The backdrop to all of this is an already threadbare social safety net shredded by austerity, and public services buckling under the pressure of cuts and underinvestment rendering them unable to provide the support people need. From jobs to healthcare, to transport to housing, the prospects are bleak.
It needs to be said that the situation the UK is in is not a ‘storm’ that is to be weathered. This metaphor, deployed by far too many in power, is a distraction. It suggests some natural force has hit, to which everyone is equally exposed. As with austerity, the pain is not equally shared.
Also as with austerity we’ve seen over the past year the re-emergence of the (economically illiterate) explanation that the country’s credit card is “maxed out” so there’s no choice but to fill that black hole in the public finances with cuts. The explanation was wrong then and it is wrong now. An economy is not the same as a household budget. There is no such thing as a national credit card.
Multiple crises have collided, some global such as Putin’s war in Ukraine, and some self-inflicted, such as Brexit. But, ultimately, how governments respond to turbulence is a choice. Responding to the global financial crisis with austerity in the UK was not inevitable – it was a political choice. Not staying in the Single Market was a choice. How the government addresses the present predicament going forward is also a political choice.
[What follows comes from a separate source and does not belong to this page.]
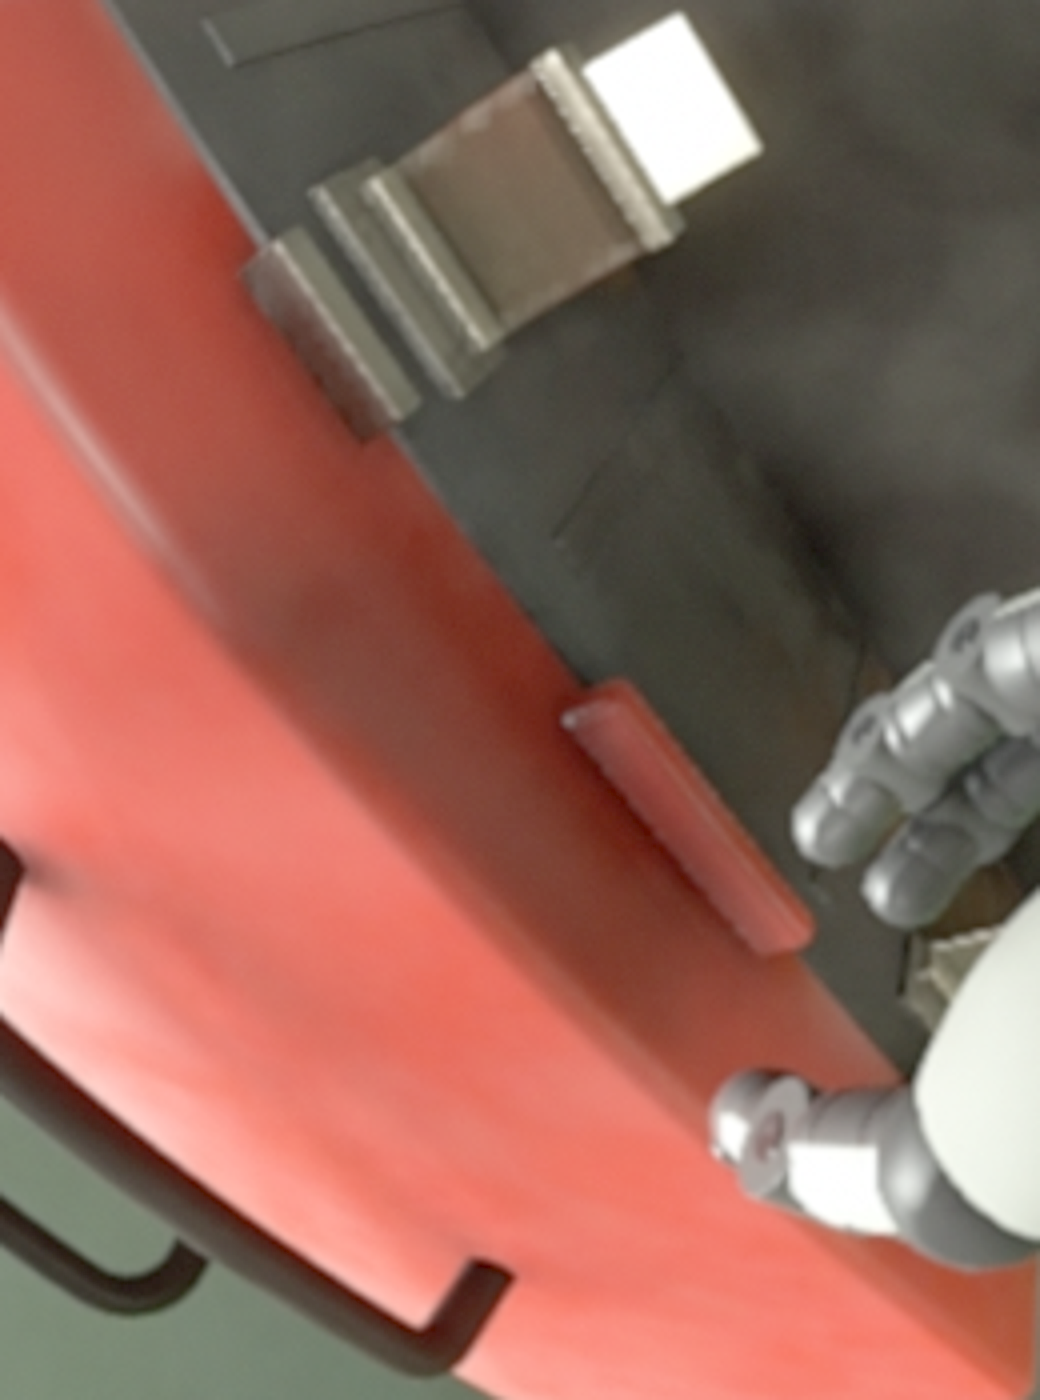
‘One thing we know for sure is that sticking plaster politics won’t suffice. The Cost of Living crisis is unprecedented in modern times. There are choices to be made, and for everyone’s sake, they need to be the right ones. Fear is not an option’
This current crisis, unlike the upheaval of the austerity years when those in society who most required support – the poorest and disabled people for example – were hit the hardest (and frequently labelled as skivers by the press and politicians) the pain is being felt across the population. (The exception are the very wealthy who have enough of a cushion to take a hit, including from the tweaks to tax thresholds announced by Hunt last November).
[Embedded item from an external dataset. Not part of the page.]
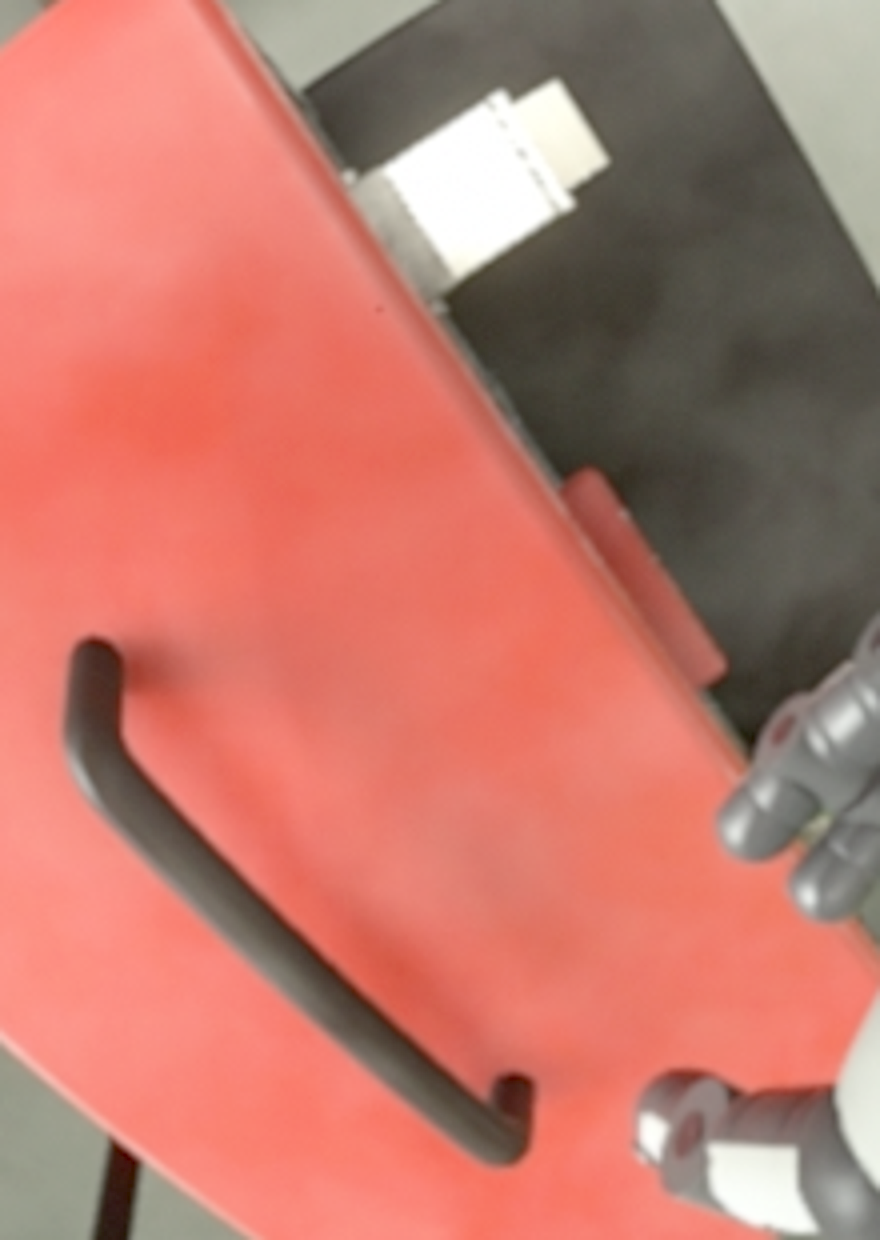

People with mortgages have seen repeated spikes in interest rates which, combined with inflation and other financial hits, constitute an enormous shock to the average household. Related to this, many renters face increases they can’t possibly afford as buy-to-let landlords move to offset rising mortgage costs.
However, as strange as this might sound given all of this, the sheer scale of the current catastrophe might usher in an opportunity to consider more radical, progressive solutions.
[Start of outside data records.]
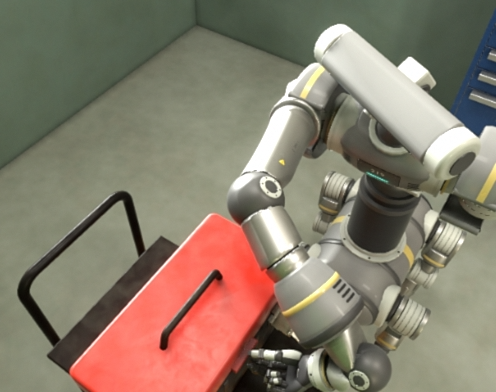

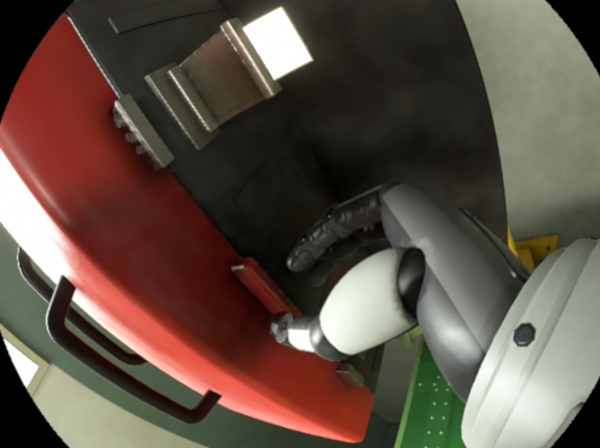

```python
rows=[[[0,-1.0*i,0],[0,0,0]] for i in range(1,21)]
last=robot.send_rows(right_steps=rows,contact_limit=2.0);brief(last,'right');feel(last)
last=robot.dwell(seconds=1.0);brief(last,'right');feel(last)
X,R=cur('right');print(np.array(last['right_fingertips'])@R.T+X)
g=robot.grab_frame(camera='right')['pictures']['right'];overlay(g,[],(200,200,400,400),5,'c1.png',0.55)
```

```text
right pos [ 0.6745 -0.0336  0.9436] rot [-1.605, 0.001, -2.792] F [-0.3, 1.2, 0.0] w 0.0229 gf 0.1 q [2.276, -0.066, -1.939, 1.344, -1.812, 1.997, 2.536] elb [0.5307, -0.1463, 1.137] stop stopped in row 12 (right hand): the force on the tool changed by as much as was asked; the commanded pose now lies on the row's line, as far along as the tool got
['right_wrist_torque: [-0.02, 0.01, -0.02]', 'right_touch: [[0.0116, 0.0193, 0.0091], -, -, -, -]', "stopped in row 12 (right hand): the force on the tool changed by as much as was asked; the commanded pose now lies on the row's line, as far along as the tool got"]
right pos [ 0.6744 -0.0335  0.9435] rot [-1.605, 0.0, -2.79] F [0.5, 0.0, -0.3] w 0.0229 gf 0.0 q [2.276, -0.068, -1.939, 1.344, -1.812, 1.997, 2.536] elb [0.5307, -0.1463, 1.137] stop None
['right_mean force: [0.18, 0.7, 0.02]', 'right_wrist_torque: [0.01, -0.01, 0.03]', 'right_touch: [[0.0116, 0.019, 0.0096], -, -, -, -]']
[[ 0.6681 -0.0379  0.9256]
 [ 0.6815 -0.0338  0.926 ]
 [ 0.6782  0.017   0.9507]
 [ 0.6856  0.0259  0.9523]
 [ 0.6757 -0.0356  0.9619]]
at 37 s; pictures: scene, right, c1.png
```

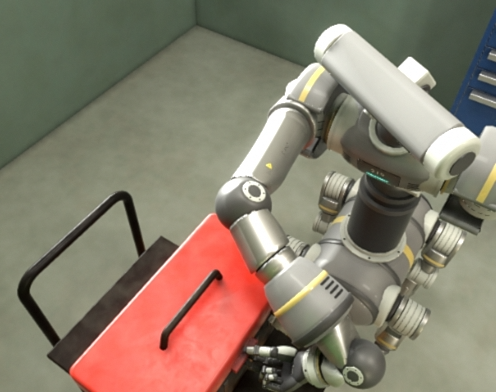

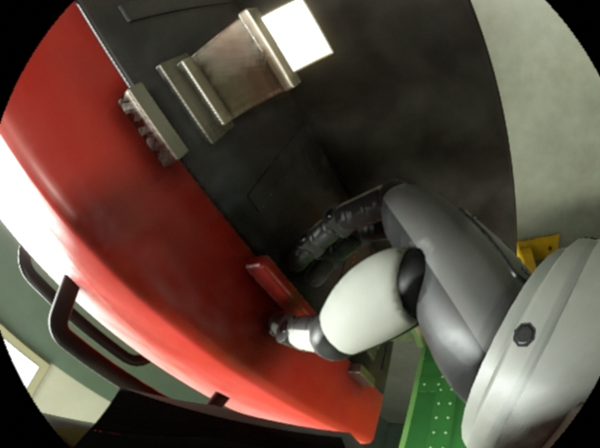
A clear-eyed assessment would suggest that a radical response is not going to be driven by the Official Opposition in Westminster. However, that doesn’t mean Labour won’t be pushed by public opinion at some point. Labour has been riding high in the polls, mainly due to what the Tories have and haven’t done rather than what Labour are proposing, but, coming out of the winter of 2022/23 with the public battered and exhausted from a ‘perma-crisis’ of financial woes – might something shift? If elected come 2024, could Labour argue that taking more ambitious measures, for example to shore up public services and wages, are part of their mandate?
The optimist could look at the support for unions this past year as an example of shifting sands. If only we’d said ‘enough is enough’ when austerity was first rolled out 10 years ago the scale of today’s catastrophe would be less brutal and the mountain to climb out of it would be less steep.
One thing we know for sure is that sticking plaster politics won’t suffice. The Cost of Living crisis is unprecedented in modern times. There are choices to be made, and for everyone’s sake, they need to be the right ones. Fear is not an option.
• Mary O’Hara is the author of Austerity Bites: A journey to the sharp end of cuts in the UK and The Shame Game: Overturning the toxic poverty narrative.